O gerente Vagner lembrou que o projeto de Reúso de Água já existia em outros municípios com apoio da Fundação e chegou aos agricultores/famílias de Orós pela boa parceria entre FBB e IEA. “Conversando com as famílias notei uma alegria contagiante nelas, ver isso nós dá muita satisfação e atinge em cheio os objetivos da parceria entre as entidades e do projeto que é desenvolver as comunidades reutilizando a água que antes seria descartada”, disse.

Fundação Banco do Brasil e Elo Amigo realizam visita de acompanhamento técnico em unidades de reúso de Orós
Vagner e Claudenê na produção do Seu Almir Batista Lima, no sítio Aroeira [FOTO:Mirian Raquel/IEA]

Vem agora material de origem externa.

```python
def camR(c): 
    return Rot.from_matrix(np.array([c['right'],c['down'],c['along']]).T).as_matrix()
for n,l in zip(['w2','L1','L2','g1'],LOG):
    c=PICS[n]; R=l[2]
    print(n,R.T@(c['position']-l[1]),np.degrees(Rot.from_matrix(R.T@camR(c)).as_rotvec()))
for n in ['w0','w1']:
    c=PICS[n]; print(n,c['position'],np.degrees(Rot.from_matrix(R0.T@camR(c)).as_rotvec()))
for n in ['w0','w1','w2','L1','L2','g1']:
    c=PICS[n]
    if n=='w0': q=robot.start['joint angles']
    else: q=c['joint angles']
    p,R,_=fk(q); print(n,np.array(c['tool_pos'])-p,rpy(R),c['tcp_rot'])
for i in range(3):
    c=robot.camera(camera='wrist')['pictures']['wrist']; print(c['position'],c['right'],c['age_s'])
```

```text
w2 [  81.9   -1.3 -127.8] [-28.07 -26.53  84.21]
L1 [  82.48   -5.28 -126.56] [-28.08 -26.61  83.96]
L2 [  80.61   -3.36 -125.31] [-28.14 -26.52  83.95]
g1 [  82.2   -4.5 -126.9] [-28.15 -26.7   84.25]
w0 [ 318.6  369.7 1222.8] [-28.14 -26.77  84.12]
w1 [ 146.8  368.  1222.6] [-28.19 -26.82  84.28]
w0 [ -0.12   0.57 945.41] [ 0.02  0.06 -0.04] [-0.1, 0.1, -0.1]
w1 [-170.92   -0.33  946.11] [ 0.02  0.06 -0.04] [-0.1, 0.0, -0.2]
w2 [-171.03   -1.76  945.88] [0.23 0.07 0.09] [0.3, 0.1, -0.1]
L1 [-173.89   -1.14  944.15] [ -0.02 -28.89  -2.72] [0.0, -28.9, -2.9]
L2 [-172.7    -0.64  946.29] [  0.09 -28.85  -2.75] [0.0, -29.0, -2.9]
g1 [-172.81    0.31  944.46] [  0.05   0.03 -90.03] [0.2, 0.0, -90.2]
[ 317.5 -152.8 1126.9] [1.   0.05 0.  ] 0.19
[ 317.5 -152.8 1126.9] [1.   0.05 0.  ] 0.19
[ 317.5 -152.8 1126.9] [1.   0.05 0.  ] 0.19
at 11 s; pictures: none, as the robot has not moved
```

Para a produtora rural, Auriene Lopes, do sítio Água Fria, a visita do gerente de um banco em sua casa é uma coisa que nunca imaginou e que todo o conhecimento que adquiriu vai ajudar na ampliação do seu quintal produtivo e dos seus produtos de artesanato como redes feitas com tear e colchas de crochê bordadas, entre outros. “As chuvas se acabaram e agora temos essa água do reúso para trabalhar e melhorar a renda da minha família. Confesso que nunca imaginei que um gerente de um banco viria na minha casa, não sei nem dizer o tamanho da minha alegria, é até um incentivo a mais para trabalhar”, afirmou Lopes.